They want our kids to pretend that they’re the CEO of a juice company, and they need to figure out whether to make more cranberry juice or more grape juice according to a number of contraints. Maybe they’ll do the linear programming themselves, or maybe they’ll plug it into a computer. In any case, these sorts of highly contextualized, so-called real world problems are, in researched fact, a bad, bad, bad idea. Not only do they not interest most children—most children are not, nor do they dream of being the CEO of a juice company—these sorts of problems actually hinder transfer of abstract principles and problem solving structures to other types of problems and disciplines. What does go, however, are abstract relationships.

With a little practice and a lot of thought, it’s not hard to come up with motivating questions that live soley within the realm of mathematics. There’s no need to introduce confusing and distracting details from the physical world.

But, if you must, I could see the addition of more mathematics into the school day.
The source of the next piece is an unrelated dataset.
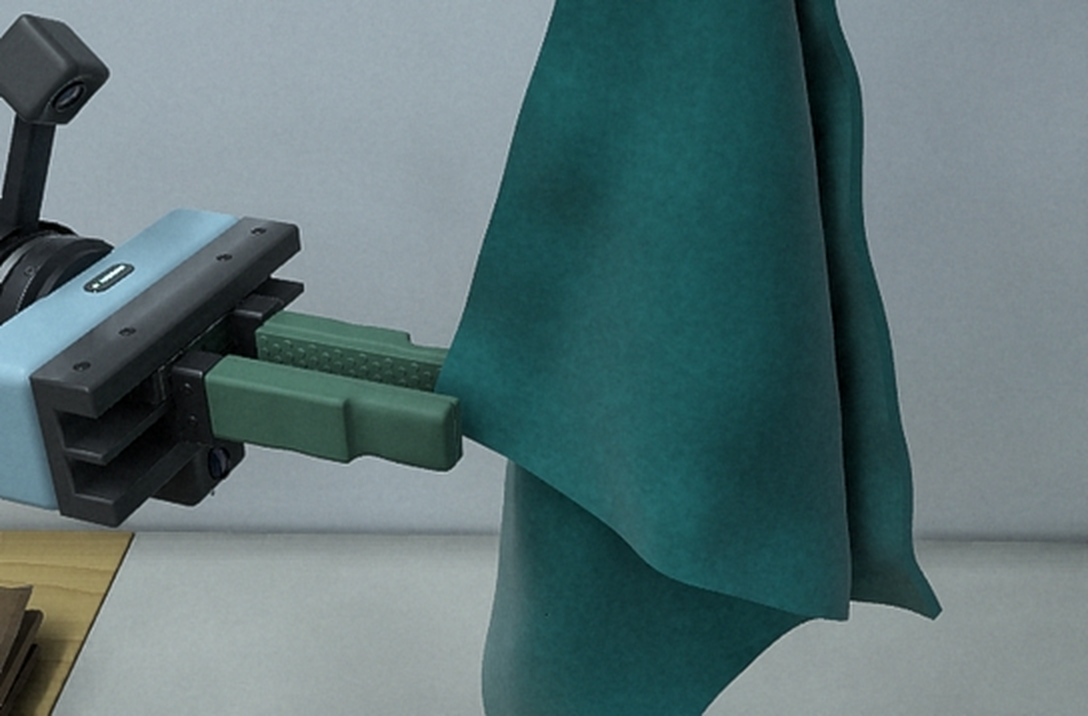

What if we had two math classes, but disguised one of them as “real-world problem solving”? Then we wouldn’t have to compromise learning how to think through problems in an abstracted way that promotes the formation and understanding of relationships, and we’d have a venue for an integrated approach science, math, and technology with applications that is so hot nowadays.

Anyway, I’m meeting with the author sometime next week to talk about these sorts of issues in person. I’ll let you know how it goes.

Teachers in the New Capitalism

After reading my first post about the effects of the New Capitalism on education, Liz kindly sent me this article on the changing conception of career with regard to teaching from the Phi Delta Kappan. As I had mentioned before, onece upon a time, people choose a job for life. Indeed this is the case with the retiring class of teachers today, but those who are replacing them fall into three categories: the lifers, the explorers, and the capstoners. The first group wants to stay in teaching for a long time; the second sees teaching as a springboard to other things, but are still serious about education while they’re there; and the third have already done other things, are probably late along in life, and want to retire into teaching. In 2001 it was projected that we’d need about 2.1 million more teachers than we already had by 2010. I’m not sure what the numbers are now, but I’d find it hard to believe that many qualified, elementary and secondary school educators just walked onto the scene. So it’s important that we invite and make use of all three types of people. The trick, then, is how to keep them once we’ve got them, and how to make them into good teachers.

For a moment, let’s pretend that the new lifers, the teachers who decided in third grade that what he wanted to do was teach, went to a teaching school, has full certification, and loves and wants to teach forever are the standard. [Of course I take great issue with the way math teachers are trained; but for now, I’ll hold those gripes aside.] The explorers aren’t sure they want to teach long-term, but they know they want to teach for a few years. These are the folks programs like Teach for America and the Massachusetts $20,000 signing bonus for new teachers—article on its limitations here—are after. I’m a bit weary of this lot. Most of them don’t stick around; many know that they’re going on to graduate and med school after a few years. They don’t have the time, experience, or training to be good teachers. And while they are usually very serious about their work, the reality of the situation is a bit bleak. After two years of working for Teach for America, volunteers bring raise their students on average from the 14th percentile the 17th. That’s not an awful lot. Even if we pick our teachers from an newly graduated, Ivy-league educated pool, studies have shown that merely being an expert in your field doesn’t make you an expert teacher in your field. [This is shocking, I know.] That’s why pedagogical training is so important. Knowing the facts is one thing; knowing how to teach those facts is another.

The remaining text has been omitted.